Derick Brassard commence à prendre ses aises avec les « Insulaires ».

Après avoir compté son premier but de la saison jeudi contre les Coyotes, il a secoué les cordages à nouveau en passant près de son patelin de Gatineau. « Tout est nouveau pour moi, mais maintenant que notre entraîneur m’a demandé de jouer à l’aile avec Brock Nelson et Anthony Beauvillier en raison de blessures à (Jordan) Eberle et (Leo) Komarov, c’est bon pour mon jeu parce que ces gars-là connaissent un bon début de saison. Moi, j’étais ouvert à n’importe quelle proposition. J’essaie de devenir plus confortable et c’est bon quand tu peux aider l’équipe à gagner des matches », a confié Brassard après coup.

« C’est un ajustement à faire encore, je m’y attendais un peu. Ça fait deux matches avec ces gars-là, on va voir ce qui va arriver dans le futur. Mais en ce moment, j’aime la direction où ça s’en va. », a ajouté Brassard, qui a joué devant sa sœur et son conjoint, alors que ses parents gardaient ses neveux.
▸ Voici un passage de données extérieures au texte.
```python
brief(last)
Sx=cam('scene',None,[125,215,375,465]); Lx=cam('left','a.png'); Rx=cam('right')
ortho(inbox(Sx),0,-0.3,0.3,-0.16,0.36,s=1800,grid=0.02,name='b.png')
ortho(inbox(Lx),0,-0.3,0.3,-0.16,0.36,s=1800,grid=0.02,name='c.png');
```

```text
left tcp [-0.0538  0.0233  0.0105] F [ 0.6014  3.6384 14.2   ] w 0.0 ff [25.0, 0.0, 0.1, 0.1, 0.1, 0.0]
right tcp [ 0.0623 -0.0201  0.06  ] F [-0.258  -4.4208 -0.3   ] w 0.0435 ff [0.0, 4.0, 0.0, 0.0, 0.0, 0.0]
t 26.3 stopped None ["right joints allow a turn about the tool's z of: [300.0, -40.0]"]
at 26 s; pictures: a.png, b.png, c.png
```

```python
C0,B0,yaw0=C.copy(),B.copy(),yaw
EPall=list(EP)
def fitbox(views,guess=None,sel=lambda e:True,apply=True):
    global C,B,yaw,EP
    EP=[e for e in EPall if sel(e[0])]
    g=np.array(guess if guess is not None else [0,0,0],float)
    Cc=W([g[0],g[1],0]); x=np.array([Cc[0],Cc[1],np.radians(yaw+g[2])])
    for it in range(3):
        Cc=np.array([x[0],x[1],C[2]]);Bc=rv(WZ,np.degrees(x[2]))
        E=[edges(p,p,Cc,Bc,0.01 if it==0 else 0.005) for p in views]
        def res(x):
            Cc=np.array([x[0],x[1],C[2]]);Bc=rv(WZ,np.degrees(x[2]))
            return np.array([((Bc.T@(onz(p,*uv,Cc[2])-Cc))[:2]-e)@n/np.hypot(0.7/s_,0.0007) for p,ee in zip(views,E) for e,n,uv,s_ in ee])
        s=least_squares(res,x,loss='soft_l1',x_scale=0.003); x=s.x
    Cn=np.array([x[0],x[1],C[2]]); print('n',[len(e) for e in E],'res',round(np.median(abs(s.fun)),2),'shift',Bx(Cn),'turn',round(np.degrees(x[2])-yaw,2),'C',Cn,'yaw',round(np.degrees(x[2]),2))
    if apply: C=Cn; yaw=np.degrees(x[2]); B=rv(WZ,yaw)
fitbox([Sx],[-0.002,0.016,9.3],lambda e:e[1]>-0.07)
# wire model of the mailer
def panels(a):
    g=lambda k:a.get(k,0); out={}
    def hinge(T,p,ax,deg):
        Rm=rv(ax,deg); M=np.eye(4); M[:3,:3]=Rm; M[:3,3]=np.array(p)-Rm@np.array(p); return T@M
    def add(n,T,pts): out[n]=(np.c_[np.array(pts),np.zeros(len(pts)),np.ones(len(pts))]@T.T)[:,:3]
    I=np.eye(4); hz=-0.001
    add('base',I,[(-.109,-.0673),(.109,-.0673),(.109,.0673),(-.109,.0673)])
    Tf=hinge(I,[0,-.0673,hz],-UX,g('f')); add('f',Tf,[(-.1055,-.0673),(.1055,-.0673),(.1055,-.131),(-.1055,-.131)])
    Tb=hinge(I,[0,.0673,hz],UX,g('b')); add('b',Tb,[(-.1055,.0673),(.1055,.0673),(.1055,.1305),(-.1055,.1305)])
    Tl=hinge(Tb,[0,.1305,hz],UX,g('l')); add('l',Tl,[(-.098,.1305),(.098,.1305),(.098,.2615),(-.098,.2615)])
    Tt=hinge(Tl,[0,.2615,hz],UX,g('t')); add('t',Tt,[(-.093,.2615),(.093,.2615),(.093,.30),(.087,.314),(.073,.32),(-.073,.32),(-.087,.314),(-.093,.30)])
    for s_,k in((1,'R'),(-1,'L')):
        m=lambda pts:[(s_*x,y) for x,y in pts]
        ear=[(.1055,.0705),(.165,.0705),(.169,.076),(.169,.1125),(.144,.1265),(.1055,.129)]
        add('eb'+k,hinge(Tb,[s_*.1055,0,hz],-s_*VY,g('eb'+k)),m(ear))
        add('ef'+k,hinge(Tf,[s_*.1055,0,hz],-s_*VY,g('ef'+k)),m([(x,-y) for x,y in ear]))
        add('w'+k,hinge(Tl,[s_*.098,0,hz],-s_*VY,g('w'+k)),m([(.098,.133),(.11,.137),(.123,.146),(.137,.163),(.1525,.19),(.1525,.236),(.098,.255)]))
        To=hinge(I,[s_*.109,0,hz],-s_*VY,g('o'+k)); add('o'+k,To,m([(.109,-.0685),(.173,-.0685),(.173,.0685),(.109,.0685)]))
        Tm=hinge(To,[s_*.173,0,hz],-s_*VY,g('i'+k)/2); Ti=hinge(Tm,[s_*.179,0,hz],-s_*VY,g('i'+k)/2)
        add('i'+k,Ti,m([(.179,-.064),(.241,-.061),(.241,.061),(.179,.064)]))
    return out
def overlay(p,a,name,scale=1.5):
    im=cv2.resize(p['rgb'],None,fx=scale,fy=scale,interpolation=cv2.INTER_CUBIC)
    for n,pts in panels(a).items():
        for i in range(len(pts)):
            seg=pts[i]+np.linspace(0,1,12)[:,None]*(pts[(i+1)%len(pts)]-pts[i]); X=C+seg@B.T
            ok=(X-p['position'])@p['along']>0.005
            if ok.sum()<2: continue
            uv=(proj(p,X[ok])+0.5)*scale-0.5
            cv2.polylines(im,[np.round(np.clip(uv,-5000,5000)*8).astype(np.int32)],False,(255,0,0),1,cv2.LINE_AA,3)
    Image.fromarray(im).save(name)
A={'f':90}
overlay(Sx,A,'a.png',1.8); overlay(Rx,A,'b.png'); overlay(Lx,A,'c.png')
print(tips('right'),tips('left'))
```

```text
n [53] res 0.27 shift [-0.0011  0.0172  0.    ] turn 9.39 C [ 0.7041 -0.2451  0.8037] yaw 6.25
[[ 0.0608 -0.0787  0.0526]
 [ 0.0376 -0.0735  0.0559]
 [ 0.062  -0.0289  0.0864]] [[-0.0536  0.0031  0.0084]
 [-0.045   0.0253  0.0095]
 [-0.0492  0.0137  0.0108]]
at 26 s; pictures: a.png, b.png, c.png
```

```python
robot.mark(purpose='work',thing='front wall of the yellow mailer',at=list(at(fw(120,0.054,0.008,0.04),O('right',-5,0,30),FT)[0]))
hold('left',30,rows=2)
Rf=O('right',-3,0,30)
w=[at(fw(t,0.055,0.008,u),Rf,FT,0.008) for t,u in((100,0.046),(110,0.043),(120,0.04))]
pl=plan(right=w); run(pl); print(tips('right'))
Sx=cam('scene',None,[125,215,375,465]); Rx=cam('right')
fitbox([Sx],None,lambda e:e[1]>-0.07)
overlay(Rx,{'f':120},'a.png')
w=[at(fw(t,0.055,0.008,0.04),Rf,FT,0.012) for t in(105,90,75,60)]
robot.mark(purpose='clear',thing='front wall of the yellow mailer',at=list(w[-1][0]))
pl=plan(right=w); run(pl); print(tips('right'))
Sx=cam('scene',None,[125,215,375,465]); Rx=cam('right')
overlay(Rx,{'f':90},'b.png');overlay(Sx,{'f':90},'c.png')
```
« Il s’habitue à notre façon de jouer, c’est un processus qui prend un peu de temps quand un gars arrive dans une nouvelle équipe. Ce que j’aime, c’est qu’il peut jouer à toutes les positions en avant, autant au centre qu’aux ailes droite et gauche », a noté l’entraîneur Barry Trotz avant la rencontre.

Échangé aux Penguins en février 2018, Brassard s’est promené de Pittsburgh à la Floride et ensuite au Colorado la saison dernière, et l’ancien Ranger aime l’idée de jouer maintenant sur Long Island, après avoir signé un contrat d’un an cet été. « C’est différent là-bas, on a notre petit coin tranquille. On a un aréna de pratique flambant neuf et un nouvel aréna qui arrive dans deux ans. J’aime l’atmosphère dans la chambre, il y a des gars qui jouent ensemble depuis cinq-six ans. Ça a été facile de s’adapter alors que l’équipe passe en premier ici », dit-il.